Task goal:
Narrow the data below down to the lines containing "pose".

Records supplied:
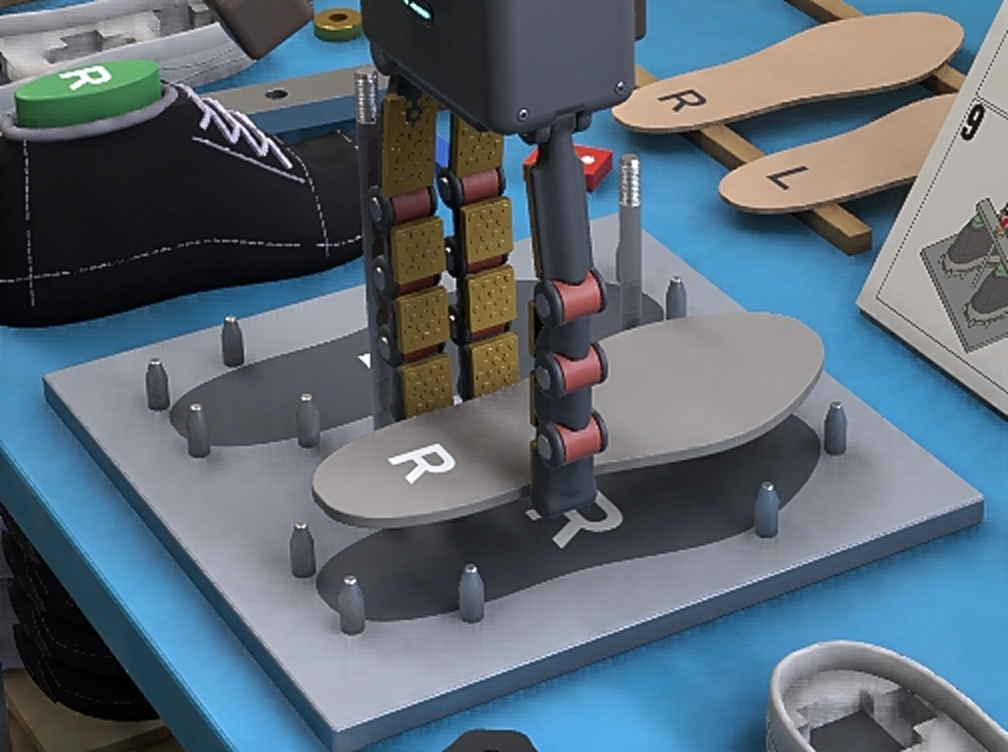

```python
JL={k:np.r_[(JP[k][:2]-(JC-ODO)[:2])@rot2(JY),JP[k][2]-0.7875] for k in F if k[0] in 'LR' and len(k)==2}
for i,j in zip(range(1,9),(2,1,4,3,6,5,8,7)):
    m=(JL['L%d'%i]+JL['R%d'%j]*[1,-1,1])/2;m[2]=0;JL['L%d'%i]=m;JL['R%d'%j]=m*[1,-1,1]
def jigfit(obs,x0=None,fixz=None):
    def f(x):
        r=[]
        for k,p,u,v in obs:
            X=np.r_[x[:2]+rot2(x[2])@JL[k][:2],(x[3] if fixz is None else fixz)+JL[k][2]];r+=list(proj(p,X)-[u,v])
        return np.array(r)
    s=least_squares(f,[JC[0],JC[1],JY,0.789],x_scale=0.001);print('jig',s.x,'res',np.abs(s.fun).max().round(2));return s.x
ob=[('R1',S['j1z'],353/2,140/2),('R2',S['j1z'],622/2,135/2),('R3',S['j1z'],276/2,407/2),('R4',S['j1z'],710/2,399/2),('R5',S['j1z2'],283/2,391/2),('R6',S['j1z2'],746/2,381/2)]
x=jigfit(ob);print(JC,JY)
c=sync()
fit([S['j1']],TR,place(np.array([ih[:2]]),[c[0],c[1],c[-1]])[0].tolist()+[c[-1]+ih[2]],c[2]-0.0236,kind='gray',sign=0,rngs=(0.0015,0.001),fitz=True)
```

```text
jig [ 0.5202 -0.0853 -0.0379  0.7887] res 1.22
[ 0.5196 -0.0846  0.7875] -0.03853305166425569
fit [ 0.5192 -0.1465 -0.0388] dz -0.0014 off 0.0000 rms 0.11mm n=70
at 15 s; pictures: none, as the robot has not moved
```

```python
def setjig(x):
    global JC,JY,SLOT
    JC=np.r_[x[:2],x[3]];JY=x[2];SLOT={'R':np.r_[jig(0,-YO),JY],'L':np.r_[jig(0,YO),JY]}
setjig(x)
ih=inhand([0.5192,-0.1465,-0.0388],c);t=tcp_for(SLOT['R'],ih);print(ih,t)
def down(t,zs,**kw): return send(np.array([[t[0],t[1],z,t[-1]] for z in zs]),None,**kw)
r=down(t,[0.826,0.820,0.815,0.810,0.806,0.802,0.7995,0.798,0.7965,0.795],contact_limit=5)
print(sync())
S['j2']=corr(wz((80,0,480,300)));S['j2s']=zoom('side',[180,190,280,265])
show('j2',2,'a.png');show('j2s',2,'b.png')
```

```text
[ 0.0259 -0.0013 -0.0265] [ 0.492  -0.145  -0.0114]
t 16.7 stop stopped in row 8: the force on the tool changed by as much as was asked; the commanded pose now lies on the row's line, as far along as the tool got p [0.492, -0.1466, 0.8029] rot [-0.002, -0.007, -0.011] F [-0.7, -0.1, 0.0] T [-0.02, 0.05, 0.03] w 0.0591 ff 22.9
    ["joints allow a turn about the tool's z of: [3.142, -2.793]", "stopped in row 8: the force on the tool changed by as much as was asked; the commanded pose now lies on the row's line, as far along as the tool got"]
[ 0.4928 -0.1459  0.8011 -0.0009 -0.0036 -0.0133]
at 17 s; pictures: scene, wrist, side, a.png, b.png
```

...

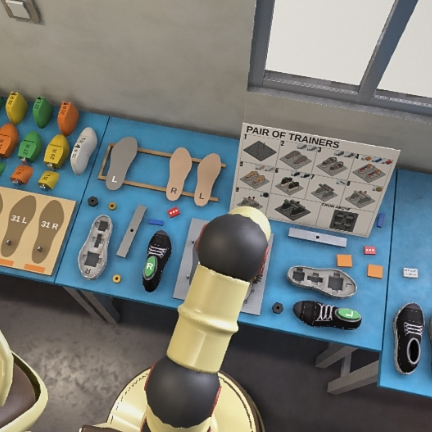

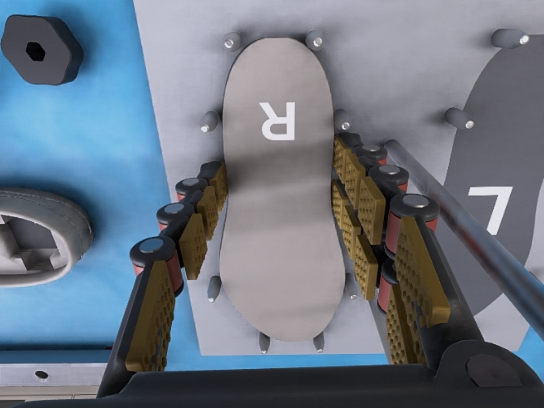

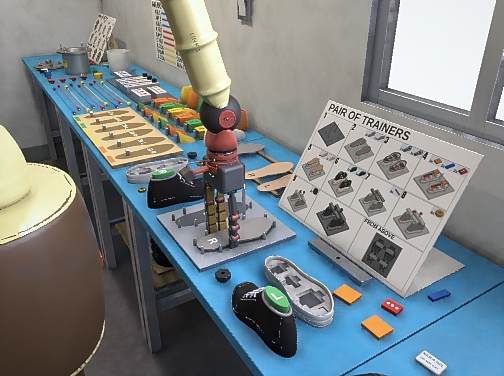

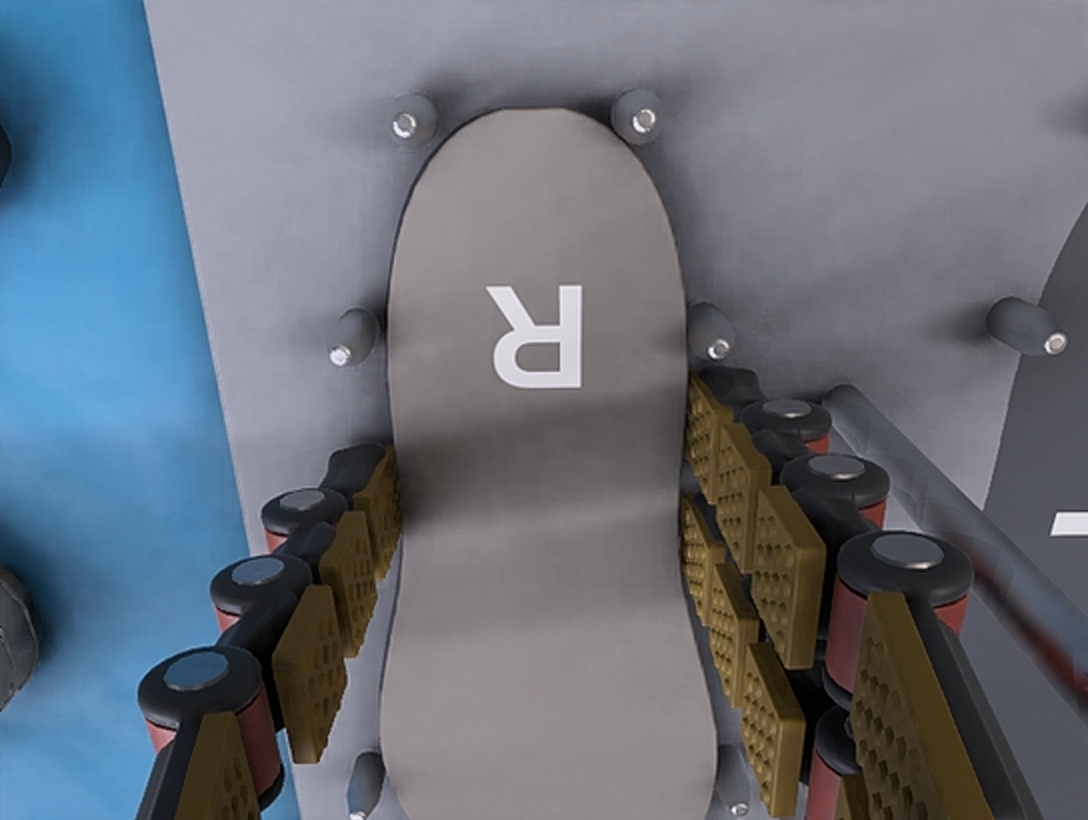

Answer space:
t 16.7 stop stopped in row 8: the force on the tool changed by as much as was asked; the commanded pose now lies on the row's line, as far along as the tool got p [0.492, -0.1466, 0.8029] rot [-0.002, -0.007, -0.011] F [-0.7, -0.1, 0.0] T [-0.02, 0.05, 0.03] w 0.0591 ff 22.9
    ["joints allow a turn about the tool's z of: [3.142, -2.793]", "stopped in row 8: the force on the tool changed by as much as was asked; the commanded pose now lies on the row's line, as far along as the tool got"]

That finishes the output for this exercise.